Joint exercises are an excellent way to get your entire body physically fit and fully functional. Multi-joint exercises, also known as complex exercises, are one form of these exercises. Some of the multi-joint movements that you can perform include step-ups, lunges, leg presses, dead lifts, push-ups and squats. Step-ups engage the lower body muscles. Leg presses encourage increased muscle growth to the quadriceps, hamstrings, calves and glutes due to the heavier resistance involved. Dead lifts increase muscular mass in both the lower and upper body. Push-ups increase muscular mass in the chest, shoulders, back and triceps. Squat exercises vary but generally focus on the quadriceps, hamstring, calves and glutes. They help to develop your hip and thigh muscles.
Benefits of Multi-Joint Exercises
Multi-joint movements are regarded as more beneficial to the body than isolation exercises. This is because they engage various muscles within the body which work simultaneously to yield several benefits. You also burn more calories during multi-joint workouts than isolation exercises. This is due to an increased metabolic rate which results in more fat loss. It helps you to develop a lean, strong body.

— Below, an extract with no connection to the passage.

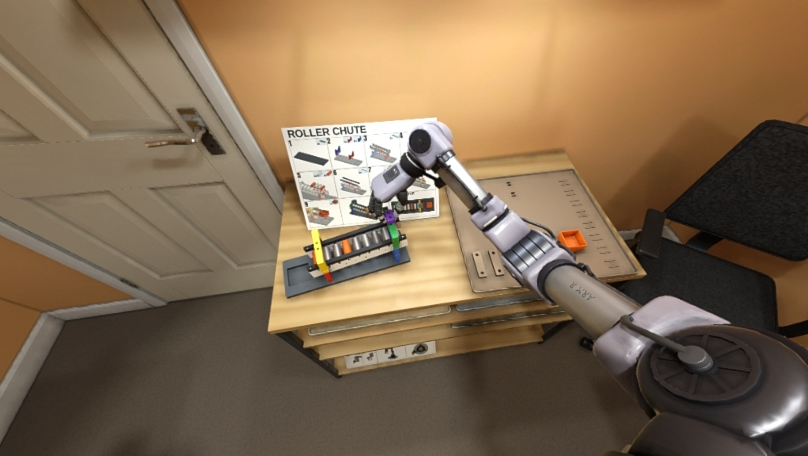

Multi-joint workouts also help to increase your resting metabolic rate (RMR) after exercise significantly. This enhances increased fat-burn and supports an effective weight loss program. The risk of injury is significantly lower during complex exercises. The simultaneous activity of various muscle groups creates a harmonious pattern that promotes safety as you workout. This decreases the risk of injuries during workouts. It also helps you to develop a fully functional and fit body.
Disadvantages of Multi-Joint Exercises
However, multi-joint movements may fail to develop a particular area of your body to the desired level. This is because certain muscles during the exercise bear more of the load than other muscles. For this reason, you may want to complement multi-joint movements with single-joint movements.